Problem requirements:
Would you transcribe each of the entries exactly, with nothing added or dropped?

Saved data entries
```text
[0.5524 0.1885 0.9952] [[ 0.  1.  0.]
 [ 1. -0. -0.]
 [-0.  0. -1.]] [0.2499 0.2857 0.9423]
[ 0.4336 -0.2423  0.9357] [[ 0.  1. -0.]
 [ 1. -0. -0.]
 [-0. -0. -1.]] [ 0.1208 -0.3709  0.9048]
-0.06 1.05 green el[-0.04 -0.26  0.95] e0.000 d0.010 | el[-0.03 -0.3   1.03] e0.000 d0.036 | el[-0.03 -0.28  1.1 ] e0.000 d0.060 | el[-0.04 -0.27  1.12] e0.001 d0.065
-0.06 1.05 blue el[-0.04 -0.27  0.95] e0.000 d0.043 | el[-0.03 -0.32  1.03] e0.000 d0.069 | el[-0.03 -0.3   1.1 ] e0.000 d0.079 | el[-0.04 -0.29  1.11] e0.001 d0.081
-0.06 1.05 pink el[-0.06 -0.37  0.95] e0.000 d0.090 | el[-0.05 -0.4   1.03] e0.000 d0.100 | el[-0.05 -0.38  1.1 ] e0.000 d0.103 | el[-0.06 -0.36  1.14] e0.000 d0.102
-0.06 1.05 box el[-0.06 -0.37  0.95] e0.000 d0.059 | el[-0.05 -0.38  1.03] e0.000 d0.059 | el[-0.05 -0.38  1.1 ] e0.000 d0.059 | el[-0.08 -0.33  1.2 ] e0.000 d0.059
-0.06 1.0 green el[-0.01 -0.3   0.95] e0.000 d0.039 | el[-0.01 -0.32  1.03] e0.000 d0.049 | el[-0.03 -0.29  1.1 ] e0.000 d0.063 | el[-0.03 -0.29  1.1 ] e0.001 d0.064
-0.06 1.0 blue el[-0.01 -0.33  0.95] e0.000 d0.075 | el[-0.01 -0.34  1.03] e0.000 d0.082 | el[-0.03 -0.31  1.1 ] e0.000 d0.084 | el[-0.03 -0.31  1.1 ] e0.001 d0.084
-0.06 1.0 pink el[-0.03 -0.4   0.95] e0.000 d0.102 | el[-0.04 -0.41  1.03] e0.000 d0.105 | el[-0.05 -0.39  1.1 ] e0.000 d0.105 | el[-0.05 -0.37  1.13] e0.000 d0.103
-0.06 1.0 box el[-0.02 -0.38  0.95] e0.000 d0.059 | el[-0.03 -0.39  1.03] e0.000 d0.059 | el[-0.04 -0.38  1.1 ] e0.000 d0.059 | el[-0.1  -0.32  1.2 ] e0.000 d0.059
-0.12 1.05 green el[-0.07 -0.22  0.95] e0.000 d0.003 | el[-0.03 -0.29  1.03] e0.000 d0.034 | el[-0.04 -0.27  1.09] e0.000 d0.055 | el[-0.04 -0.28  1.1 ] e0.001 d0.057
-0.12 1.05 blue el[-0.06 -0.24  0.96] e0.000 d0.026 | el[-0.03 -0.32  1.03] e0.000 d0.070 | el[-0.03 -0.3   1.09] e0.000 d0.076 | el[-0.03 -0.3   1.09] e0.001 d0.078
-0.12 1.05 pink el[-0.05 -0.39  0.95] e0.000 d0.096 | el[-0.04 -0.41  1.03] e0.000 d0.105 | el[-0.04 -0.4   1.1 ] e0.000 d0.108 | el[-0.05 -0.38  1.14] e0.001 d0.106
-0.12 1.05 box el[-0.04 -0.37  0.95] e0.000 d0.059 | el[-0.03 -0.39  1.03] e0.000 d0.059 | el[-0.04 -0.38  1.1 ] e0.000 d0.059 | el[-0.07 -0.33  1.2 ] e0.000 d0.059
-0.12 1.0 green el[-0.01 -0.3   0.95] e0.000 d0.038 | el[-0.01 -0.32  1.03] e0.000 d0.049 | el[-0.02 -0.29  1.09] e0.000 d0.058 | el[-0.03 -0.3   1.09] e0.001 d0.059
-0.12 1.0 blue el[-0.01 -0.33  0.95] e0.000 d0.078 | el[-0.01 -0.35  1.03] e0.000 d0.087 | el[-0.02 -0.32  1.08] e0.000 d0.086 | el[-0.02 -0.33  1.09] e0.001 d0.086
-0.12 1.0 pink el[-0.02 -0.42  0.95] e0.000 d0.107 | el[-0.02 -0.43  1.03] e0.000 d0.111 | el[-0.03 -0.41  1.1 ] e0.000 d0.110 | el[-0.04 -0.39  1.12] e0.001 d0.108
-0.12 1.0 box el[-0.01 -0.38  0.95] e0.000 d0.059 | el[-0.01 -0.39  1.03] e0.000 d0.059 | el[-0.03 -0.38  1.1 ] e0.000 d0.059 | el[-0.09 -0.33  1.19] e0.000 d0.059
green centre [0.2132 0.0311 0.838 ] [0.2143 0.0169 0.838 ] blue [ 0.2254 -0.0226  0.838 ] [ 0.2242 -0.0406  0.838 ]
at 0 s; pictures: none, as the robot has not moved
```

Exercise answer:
```text
[0.5524 0.1885 0.9952] [[ 0.  1.  0.]
 [ 1. -0. -0.]
 [-0.  0. -1.]] [0.2499 0.2857 0.9423]
[ 0.4336 -0.2423  0.9357] [[ 0.  1. -0.]
 [ 1. -0. -0.]
 [-0. -0. -1.]] [ 0.1208 -0.3709  0.9048]
-0.06 1.05 green el[-0.04 -0.26  0.95] e0.000 d0.010 | el[-0.03 -0.3   1.03] e0.000 d0.036 | el[-0.03 -0.28  1.1 ] e0.000 d0.060 | el[-0.04 -0.27  1.12] e0.001 d0.065
-0.06 1.05 blue el[-0.04 -0.27  0.95] e0.000 d0.043 | el[-0.03 -0.32  1.03] e0.000 d0.069 | el[-0.03 -0.3   1.1 ] e0.000 d0.079 | el[-0.04 -0.29  1.11] e0.001 d0.081
-0.06 1.05 pink el[-0.06 -0.37  0.95] e0.000 d0.090 | el[-0.05 -0.4   1.03] e0.000 d0.100 | el[-0.05 -0.38  1.1 ] e0.000 d0.103 | el[-0.06 -0.36  1.14] e0.000 d0.102
-0.06 1.05 box el[-0.06 -0.37  0.95] e0.000 d0.059 | el[-0.05 -0.38  1.03] e0.000 d0.059 | el[-0.05 -0.38  1.1 ] e0.000 d0.059 | el[-0.08 -0.33  1.2 ] e0.000 d0.059
-0.06 1.0 green el[-0.01 -0.3   0.95] e0.000 d0.039 | el[-0.01 -0.32  1.03] e0.000 d0.049 | el[-0.03 -0.29  1.1 ] e0.000 d0.063 | el[-0.03 -0.29  1.1 ] e0.001 d0.064
-0.06 1.0 blue el[-0.01 -0.33  0.95] e0.000 d0.075 | el[-0.01 -0.34  1.03] e0.000 d0.082 | el[-0.03 -0.31  1.1 ] e0.000 d0.084 | el[-0.03 -0.31  1.1 ] e0.001 d0.084
-0.06 1.0 pink el[-0.03 -0.4   0.95] e0.000 d0.102 | el[-0.04 -0.41  1.03] e0.000 d0.105 | el[-0.05 -0.39  1.1 ] e0.000 d0.105 | el[-0.05 -0.37  1.13] e0.000 d0.103
-0.06 1.0 box el[-0.02 -0.38  0.95] e0.000 d0.059 | el[-0.03 -0.39  1.03] e0.000 d0.059 | el[-0.04 -0.38  1.1 ] e0.000 d0.059 | el[-0.1  -0.32  1.2 ] e0.000 d0.059
-0.12 1.05 green el[-0.07 -0.22  0.95] e0.000 d0.003 | el[-0.03 -0.29  1.03] e0.000 d0.034 | el[-0.04 -0.27  1.09] e0.000 d0.055 | el[-0.04 -0.28  1.1 ] e0.001 d0.057
-0.12 1.05 blue el[-0.06 -0.24  0.96] e0.000 d0.026 | el[-0.03 -0.32  1.03] e0.000 d0.070 | el[-0.03 -0.3   1.09] e0.000 d0.076 | el[-0.03 -0.3   1.09] e0.001 d0.078
-0.12 1.05 pink el[-0.05 -0.39  0.95] e0.000 d0.096 | el[-0.04 -0.41  1.03] e0.000 d0.105 | el[-0.04 -0.4   1.1 ] e0.000 d0.108 | el[-0.05 -0.38  1.14] e0.001 d0.106
-0.12 1.05 box el[-0.04 -0.37  0.95] e0.000 d0.059 | el[-0.03 -0.39  1.03] e0.000 d0.059 | el[-0.04 -0.38  1.1 ] e0.000 d0.059 | el[-0.07 -0.33  1.2 ] e0.000 d0.059
-0.12 1.0 green el[-0.01 -0.3   0.95] e0.000 d0.038 | el[-0.01 -0.32  1.03] e0.000 d0.049 | el[-0.02 -0.29  1.09] e0.000 d0.058 | el[-0.03 -0.3   1.09] e0.001 d0.059
-0.12 1.0 blue el[-0.01 -0.33  0.95] e0.000 d0.078 | el[-0.01 -0.35  1.03] e0.000 d0.087 | el[-0.02 -0.32  1.08] e0.000 d0.086 | el[-0.02 -0.33  1.09] e0.001 d0.086
-0.12 1.0 pink el[-0.02 -0.42  0.95] e0.000 d0.107 | el[-0.02 -0.43  1.03] e0.000 d0.111 | el[-0.03 -0.41  1.1 ] e0.000 d0.110 | el[-0.04 -0.39  1.12] e0.001 d0.108
-0.12 1.0 box el[-0.01 -0.38  0.95] e0.000 d0.059 | el[-0.01 -0.39  1.03] e0.000 d0.059 | el[-0.03 -0.38  1.1 ] e0.000 d0.059 | el[-0.09 -0.33  1.19] e0.000 d0.059
green centre [0.2132 0.0311 0.838 ] [0.2143 0.0169 0.838 ] blue [ 0.2254 -0.0226  0.838 ] [ 0.2242 -0.0406  0.838 ]
at 0 s; pictures: none, as the robot has not moved
```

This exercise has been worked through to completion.